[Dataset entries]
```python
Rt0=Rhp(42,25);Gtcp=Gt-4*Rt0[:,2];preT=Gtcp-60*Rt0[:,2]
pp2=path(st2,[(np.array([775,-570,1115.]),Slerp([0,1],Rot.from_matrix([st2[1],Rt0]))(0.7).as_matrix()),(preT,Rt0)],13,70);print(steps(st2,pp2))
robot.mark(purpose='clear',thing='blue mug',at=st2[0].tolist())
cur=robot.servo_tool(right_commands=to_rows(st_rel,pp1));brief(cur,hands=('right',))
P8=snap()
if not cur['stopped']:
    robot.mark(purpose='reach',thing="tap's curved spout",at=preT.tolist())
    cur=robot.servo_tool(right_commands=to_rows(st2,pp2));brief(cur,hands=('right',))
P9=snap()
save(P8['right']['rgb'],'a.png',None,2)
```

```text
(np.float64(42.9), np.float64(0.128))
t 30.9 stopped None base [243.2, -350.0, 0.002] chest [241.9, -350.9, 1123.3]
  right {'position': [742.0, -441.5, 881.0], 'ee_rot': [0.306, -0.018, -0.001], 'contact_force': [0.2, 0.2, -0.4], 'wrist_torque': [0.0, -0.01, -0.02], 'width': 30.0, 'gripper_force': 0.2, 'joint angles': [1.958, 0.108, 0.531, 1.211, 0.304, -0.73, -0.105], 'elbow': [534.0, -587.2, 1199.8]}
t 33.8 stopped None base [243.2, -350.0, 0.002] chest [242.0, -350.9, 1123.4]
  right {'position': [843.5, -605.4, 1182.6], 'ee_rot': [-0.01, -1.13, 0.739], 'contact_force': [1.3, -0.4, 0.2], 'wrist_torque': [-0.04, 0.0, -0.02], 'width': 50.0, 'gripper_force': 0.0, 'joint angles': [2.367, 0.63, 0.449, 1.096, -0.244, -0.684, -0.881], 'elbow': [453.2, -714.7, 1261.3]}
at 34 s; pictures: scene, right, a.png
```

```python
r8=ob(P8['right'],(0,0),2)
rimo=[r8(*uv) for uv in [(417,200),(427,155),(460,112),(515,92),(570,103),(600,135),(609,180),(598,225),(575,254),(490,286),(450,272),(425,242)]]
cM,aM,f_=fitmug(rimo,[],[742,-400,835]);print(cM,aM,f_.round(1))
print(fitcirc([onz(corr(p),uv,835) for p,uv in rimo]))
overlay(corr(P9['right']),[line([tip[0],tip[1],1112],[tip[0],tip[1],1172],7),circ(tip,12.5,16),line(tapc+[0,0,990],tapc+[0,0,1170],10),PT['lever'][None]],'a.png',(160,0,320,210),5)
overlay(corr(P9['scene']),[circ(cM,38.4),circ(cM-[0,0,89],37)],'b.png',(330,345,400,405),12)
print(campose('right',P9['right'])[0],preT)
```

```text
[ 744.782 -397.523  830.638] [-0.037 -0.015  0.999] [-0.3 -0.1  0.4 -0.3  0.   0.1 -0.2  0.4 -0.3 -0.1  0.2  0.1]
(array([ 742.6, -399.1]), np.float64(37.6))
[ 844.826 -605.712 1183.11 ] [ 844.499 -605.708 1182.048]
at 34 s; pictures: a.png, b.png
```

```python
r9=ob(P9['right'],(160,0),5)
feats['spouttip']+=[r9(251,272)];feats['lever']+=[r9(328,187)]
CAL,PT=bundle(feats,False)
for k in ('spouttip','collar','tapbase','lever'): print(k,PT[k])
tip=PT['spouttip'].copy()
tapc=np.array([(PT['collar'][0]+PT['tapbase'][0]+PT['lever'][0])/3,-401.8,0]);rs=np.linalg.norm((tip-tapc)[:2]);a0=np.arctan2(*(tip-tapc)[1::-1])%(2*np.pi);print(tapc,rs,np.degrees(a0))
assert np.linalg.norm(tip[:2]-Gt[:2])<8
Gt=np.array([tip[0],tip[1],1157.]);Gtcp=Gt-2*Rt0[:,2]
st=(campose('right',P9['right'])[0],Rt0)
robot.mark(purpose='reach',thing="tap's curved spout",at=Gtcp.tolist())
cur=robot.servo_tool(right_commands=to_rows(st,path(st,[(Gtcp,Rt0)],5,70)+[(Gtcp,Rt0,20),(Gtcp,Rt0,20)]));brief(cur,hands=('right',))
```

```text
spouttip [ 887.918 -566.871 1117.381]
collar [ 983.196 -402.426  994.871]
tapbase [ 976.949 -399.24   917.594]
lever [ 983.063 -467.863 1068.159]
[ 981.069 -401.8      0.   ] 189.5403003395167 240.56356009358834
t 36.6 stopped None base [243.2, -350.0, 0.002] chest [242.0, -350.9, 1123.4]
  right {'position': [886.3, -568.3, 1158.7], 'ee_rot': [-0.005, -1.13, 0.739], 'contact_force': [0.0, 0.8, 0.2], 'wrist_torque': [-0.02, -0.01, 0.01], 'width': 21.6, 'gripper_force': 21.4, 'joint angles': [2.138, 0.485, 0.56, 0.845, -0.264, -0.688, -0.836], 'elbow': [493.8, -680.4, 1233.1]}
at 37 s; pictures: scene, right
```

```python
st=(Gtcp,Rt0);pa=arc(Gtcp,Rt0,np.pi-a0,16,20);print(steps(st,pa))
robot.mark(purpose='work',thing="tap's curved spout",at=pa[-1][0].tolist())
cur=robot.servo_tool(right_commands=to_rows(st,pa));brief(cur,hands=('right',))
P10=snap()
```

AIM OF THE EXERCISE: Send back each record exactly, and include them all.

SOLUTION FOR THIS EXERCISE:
```python
Rt0=Rhp(42,25);Gtcp=Gt-4*Rt0[:,2];preT=Gtcp-60*Rt0[:,2]
pp2=path(st2,[(np.array([775,-570,1115.]),Slerp([0,1],Rot.from_matrix([st2[1],Rt0]))(0.7).as_matrix()),(preT,Rt0)],13,70);print(steps(st2,pp2))
robot.mark(purpose='clear',thing='blue mug',at=st2[0].tolist())
cur=robot.servo_tool(right_commands=to_rows(st_rel,pp1));brief(cur,hands=('right',))
P8=snap()
if not cur['stopped']:
    robot.mark(purpose='reach',thing="tap's curved spout",at=preT.tolist())
    cur=robot.servo_tool(right_commands=to_rows(st2,pp2));brief(cur,hands=('right',))
P9=snap()
save(P8['right']['rgb'],'a.png',None,2)
```

```text
(np.float64(42.9), np.float64(0.128))
t 30.9 stopped None base [243.2, -350.0, 0.002] chest [241.9, -350.9, 1123.3]
  right {'position': [742.0, -441.5, 881.0], 'ee_rot': [0.306, -0.018, -0.001], 'contact_force': [0.2, 0.2, -0.4], 'wrist_torque': [0.0, -0.01, -0.02], 'width': 30.0, 'gripper_force': 0.2, 'joint angles': [1.958, 0.108, 0.531, 1.211, 0.304, -0.73, -0.105], 'elbow': [534.0, -587.2, 1199.8]}
t 33.8 stopped None base [243.2, -350.0, 0.002] chest [242.0, -350.9, 1123.4]
  right {'position': [843.5, -605.4, 1182.6], 'ee_rot': [-0.01, -1.13, 0.739], 'contact_force': [1.3, -0.4, 0.2], 'wrist_torque': [-0.04, 0.0, -0.02], 'width': 50.0, 'gripper_force': 0.0, 'joint angles': [2.367, 0.63, 0.449, 1.096, -0.244, -0.684, -0.881], 'elbow': [453.2, -714.7, 1261.3]}
at 34 s; pictures: scene, right, a.png
```

```python
r8=ob(P8['right'],(0,0),2)
rimo=[r8(*uv) for uv in [(417,200),(427,155),(460,112),(515,92),(570,103),(600,135),(609,180),(598,225),(575,254),(490,286),(450,272),(425,242)]]
cM,aM,f_=fitmug(rimo,[],[742,-400,835]);print(cM,aM,f_.round(1))
print(fitcirc([onz(corr(p),uv,835) for p,uv in rimo]))
overlay(corr(P9['right']),[line([tip[0],tip[1],1112],[tip[0],tip[1],1172],7),circ(tip,12.5,16),line(tapc+[0,0,990],tapc+[0,0,1170],10),PT['lever'][None]],'a.png',(160,0,320,210),5)
overlay(corr(P9['scene']),[circ(cM,38.4),circ(cM-[0,0,89],37)],'b.png',(330,345,400,405),12)
print(campose('right',P9['right'])[0],preT)
```

```text
[ 744.782 -397.523  830.638] [-0.037 -0.015  0.999] [-0.3 -0.1  0.4 -0.3  0.   0.1 -0.2  0.4 -0.3 -0.1  0.2  0.1]
(array([ 742.6, -399.1]), np.float64(37.6))
[ 844.826 -605.712 1183.11 ] [ 844.499 -605.708 1182.048]
at 34 s; pictures: a.png, b.png
```

```python
r9=ob(P9['right'],(160,0),5)
feats['spouttip']+=[r9(251,272)];feats['lever']+=[r9(328,187)]
CAL,PT=bundle(feats,False)
for k in ('spouttip','collar','tapbase','lever'): print(k,PT[k])
tip=PT['spouttip'].copy()
tapc=np.array([(PT['collar'][0]+PT['tapbase'][0]+PT['lever'][0])/3,-401.8,0]);rs=np.linalg.norm((tip-tapc)[:2]);a0=np.arctan2(*(tip-tapc)[1::-1])%(2*np.pi);print(tapc,rs,np.degrees(a0))
assert np.linalg.norm(tip[:2]-Gt[:2])<8
Gt=np.array([tip[0],tip[1],1157.]);Gtcp=Gt-2*Rt0[:,2]
st=(campose('right',P9['right'])[0],Rt0)
robot.mark(purpose='reach',thing="tap's curved spout",at=Gtcp.tolist())
cur=robot.servo_tool(right_commands=to_rows(st,path(st,[(Gtcp,Rt0)],5,70)+[(Gtcp,Rt0,20),(Gtcp,Rt0,20)]));brief(cur,hands=('right',))
```

```text
spouttip [ 887.918 -566.871 1117.381]
collar [ 983.196 -402.426  994.871]
tapbase [ 976.949 -399.24   917.594]
lever [ 983.063 -467.863 1068.159]
[ 981.069 -401.8      0.   ] 189.5403003395167 240.56356009358834
t 36.6 stopped None base [243.2, -350.0, 0.002] chest [242.0, -350.9, 1123.4]
  right {'position': [886.3, -568.3, 1158.7], 'ee_rot': [-0.005, -1.13, 0.739], 'contact_force': [0.0, 0.8, 0.2], 'wrist_torque': [-0.02, -0.01, 0.01], 'width': 21.6, 'gripper_force': 21.4, 'joint angles': [2.138, 0.485, 0.56, 0.845, -0.264, -0.688, -0.836], 'elbow': [493.8, -680.4, 1233.1]}
at 37 s; pictures: scene, right
```

```python
st=(Gtcp,Rt0);pa=arc(Gtcp,Rt0,np.pi-a0,16,20);print(steps(st,pa))
robot.mark(purpose='work',thing="tap's curved spout",at=pa[-1][0].tolist())
cur=robot.servo_tool(right_commands=to_rows(st,pa));brief(cur,hands=('right',))
P10=snap()
```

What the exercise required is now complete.